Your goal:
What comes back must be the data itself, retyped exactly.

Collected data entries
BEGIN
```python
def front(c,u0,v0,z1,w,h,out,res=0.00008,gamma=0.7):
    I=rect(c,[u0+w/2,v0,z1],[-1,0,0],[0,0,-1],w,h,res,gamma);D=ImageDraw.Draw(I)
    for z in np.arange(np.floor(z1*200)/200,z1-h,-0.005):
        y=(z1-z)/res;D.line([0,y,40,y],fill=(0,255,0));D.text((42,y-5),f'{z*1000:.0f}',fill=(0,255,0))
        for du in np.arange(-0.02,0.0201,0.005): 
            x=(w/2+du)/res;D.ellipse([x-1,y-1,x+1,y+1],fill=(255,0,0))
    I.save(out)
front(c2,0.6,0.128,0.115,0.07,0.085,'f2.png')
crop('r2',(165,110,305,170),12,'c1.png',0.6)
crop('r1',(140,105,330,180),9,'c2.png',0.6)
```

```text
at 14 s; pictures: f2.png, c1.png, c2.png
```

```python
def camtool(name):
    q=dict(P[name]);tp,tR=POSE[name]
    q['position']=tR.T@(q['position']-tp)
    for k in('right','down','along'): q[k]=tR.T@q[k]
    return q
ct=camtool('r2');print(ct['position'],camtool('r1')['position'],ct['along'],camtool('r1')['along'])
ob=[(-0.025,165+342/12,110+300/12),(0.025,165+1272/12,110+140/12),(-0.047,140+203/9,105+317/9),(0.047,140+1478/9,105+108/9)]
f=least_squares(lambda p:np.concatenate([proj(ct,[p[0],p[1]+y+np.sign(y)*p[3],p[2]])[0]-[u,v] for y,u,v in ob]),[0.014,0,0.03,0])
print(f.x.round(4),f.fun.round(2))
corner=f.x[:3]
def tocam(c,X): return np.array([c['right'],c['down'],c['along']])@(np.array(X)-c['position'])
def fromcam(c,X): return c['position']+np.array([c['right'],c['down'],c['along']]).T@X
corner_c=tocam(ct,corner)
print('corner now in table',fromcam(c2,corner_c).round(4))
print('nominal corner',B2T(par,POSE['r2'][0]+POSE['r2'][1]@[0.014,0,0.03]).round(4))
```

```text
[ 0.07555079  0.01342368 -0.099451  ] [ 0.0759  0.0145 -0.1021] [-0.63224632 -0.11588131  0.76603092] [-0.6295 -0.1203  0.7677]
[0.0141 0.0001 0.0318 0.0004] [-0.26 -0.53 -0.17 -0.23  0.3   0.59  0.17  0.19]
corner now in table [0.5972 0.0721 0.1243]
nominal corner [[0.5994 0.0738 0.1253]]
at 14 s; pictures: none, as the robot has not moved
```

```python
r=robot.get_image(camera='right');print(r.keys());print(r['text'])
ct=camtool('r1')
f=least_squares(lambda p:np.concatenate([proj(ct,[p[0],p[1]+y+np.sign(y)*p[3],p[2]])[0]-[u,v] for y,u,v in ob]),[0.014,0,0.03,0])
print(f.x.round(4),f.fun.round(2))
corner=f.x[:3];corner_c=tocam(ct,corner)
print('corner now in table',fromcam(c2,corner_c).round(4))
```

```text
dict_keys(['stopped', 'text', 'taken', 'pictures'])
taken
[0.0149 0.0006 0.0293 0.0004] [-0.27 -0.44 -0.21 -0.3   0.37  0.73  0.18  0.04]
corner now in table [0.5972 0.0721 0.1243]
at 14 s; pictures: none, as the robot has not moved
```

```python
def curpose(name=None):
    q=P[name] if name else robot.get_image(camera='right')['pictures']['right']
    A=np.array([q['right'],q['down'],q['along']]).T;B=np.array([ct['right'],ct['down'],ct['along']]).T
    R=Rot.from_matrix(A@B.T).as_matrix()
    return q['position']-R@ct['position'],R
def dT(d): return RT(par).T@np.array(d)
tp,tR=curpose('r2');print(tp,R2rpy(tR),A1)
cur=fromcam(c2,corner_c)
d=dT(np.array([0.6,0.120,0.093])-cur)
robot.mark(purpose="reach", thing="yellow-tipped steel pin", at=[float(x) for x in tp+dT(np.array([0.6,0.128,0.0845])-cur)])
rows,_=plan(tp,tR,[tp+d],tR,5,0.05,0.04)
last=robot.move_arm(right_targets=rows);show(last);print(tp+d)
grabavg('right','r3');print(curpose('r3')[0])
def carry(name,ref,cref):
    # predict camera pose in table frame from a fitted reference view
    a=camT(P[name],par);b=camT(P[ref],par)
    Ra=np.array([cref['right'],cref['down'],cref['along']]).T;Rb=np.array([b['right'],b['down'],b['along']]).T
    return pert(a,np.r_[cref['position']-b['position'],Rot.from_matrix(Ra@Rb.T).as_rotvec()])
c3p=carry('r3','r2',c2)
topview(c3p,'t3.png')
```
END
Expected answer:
```python
def front(c,u0,v0,z1,w,h,out,res=0.00008,gamma=0.7):
    I=rect(c,[u0+w/2,v0,z1],[-1,0,0],[0,0,-1],w,h,res,gamma);D=ImageDraw.Draw(I)
    for z in np.arange(np.floor(z1*200)/200,z1-h,-0.005):
        y=(z1-z)/res;D.line([0,y,40,y],fill=(0,255,0));D.text((42,y-5),f'{z*1000:.0f}',fill=(0,255,0))
        for du in np.arange(-0.02,0.0201,0.005): 
            x=(w/2+du)/res;D.ellipse([x-1,y-1,x+1,y+1],fill=(255,0,0))
    I.save(out)
front(c2,0.6,0.128,0.115,0.07,0.085,'f2.png')
crop('r2',(165,110,305,170),12,'c1.png',0.6)
crop('r1',(140,105,330,180),9,'c2.png',0.6)
```

```text
at 14 s; pictures: f2.png, c1.png, c2.png
```

```python
def camtool(name):
    q=dict(P[name]);tp,tR=POSE[name]
    q['position']=tR.T@(q['position']-tp)
    for k in('right','down','along'): q[k]=tR.T@q[k]
    return q
ct=camtool('r2');print(ct['position'],camtool('r1')['position'],ct['along'],camtool('r1')['along'])
ob=[(-0.025,165+342/12,110+300/12),(0.025,165+1272/12,110+140/12),(-0.047,140+203/9,105+317/9),(0.047,140+1478/9,105+108/9)]
f=least_squares(lambda p:np.concatenate([proj(ct,[p[0],p[1]+y+np.sign(y)*p[3],p[2]])[0]-[u,v] for y,u,v in ob]),[0.014,0,0.03,0])
print(f.x.round(4),f.fun.round(2))
corner=f.x[:3]
def tocam(c,X): return np.array([c['right'],c['down'],c['along']])@(np.array(X)-c['position'])
def fromcam(c,X): return c['position']+np.array([c['right'],c['down'],c['along']]).T@X
corner_c=tocam(ct,corner)
print('corner now in table',fromcam(c2,corner_c).round(4))
print('nominal corner',B2T(par,POSE['r2'][0]+POSE['r2'][1]@[0.014,0,0.03]).round(4))
```

```text
[ 0.07555079  0.01342368 -0.099451  ] [ 0.0759  0.0145 -0.1021] [-0.63224632 -0.11588131  0.76603092] [-0.6295 -0.1203  0.7677]
[0.0141 0.0001 0.0318 0.0004] [-0.26 -0.53 -0.17 -0.23  0.3   0.59  0.17  0.19]
corner now in table [0.5972 0.0721 0.1243]
nominal corner [[0.5994 0.0738 0.1253]]
at 14 s; pictures: none, as the robot has not moved
```

```python
r=robot.get_image(camera='right');print(r.keys());print(r['text'])
ct=camtool('r1')
f=least_squares(lambda p:np.concatenate([proj(ct,[p[0],p[1]+y+np.sign(y)*p[3],p[2]])[0]-[u,v] for y,u,v in ob]),[0.014,0,0.03,0])
print(f.x.round(4),f.fun.round(2))
corner=f.x[:3];corner_c=tocam(ct,corner)
print('corner now in table',fromcam(c2,corner_c).round(4))
```

```text
dict_keys(['stopped', 'text', 'taken', 'pictures'])
taken
[0.0149 0.0006 0.0293 0.0004] [-0.27 -0.44 -0.21 -0.3   0.37  0.73  0.18  0.04]
corner now in table [0.5972 0.0721 0.1243]
at 14 s; pictures: none, as the robot has not moved
```

```python
def curpose(name=None):
    q=P[name] if name else robot.get_image(camera='right')['pictures']['right']
    A=np.array([q['right'],q['down'],q['along']]).T;B=np.array([ct['right'],ct['down'],ct['along']]).T
    R=Rot.from_matrix(A@B.T).as_matrix()
    return q['position']-R@ct['position'],R
def dT(d): return RT(par).T@np.array(d)
tp,tR=curpose('r2');print(tp,R2rpy(tR),A1)
cur=fromcam(c2,corner_c)
d=dT(np.array([0.6,0.120,0.093])-cur)
robot.mark(purpose="reach", thing="yellow-tipped steel pin", at=[float(x) for x in tp+dT(np.array([0.6,0.128,0.0845])-cur)])
rows,_=plan(tp,tR,[tp+d],tR,5,0.05,0.04)
last=robot.move_arm(right_targets=rows);show(last);print(tp+d)
grabavg('right','r3');print(curpose('r3')[0])
def carry(name,ref,cref):
    # predict camera pose in table frame from a fitted reference view
    a=camT(P[name],par);b=camT(P[ref],par)
    Ra=np.array([cref['right'],cref['down'],cref['along']]).T;Rb=np.array([b['right'],b['down'],b['along']]).T
    return pert(a,np.r_[cref['position']-b['position'],Rot.from_matrix(Ra@Rb.T).as_rotvec()])
c3p=carry('r3','r2',c2)
topview(c3p,'t3.png')
```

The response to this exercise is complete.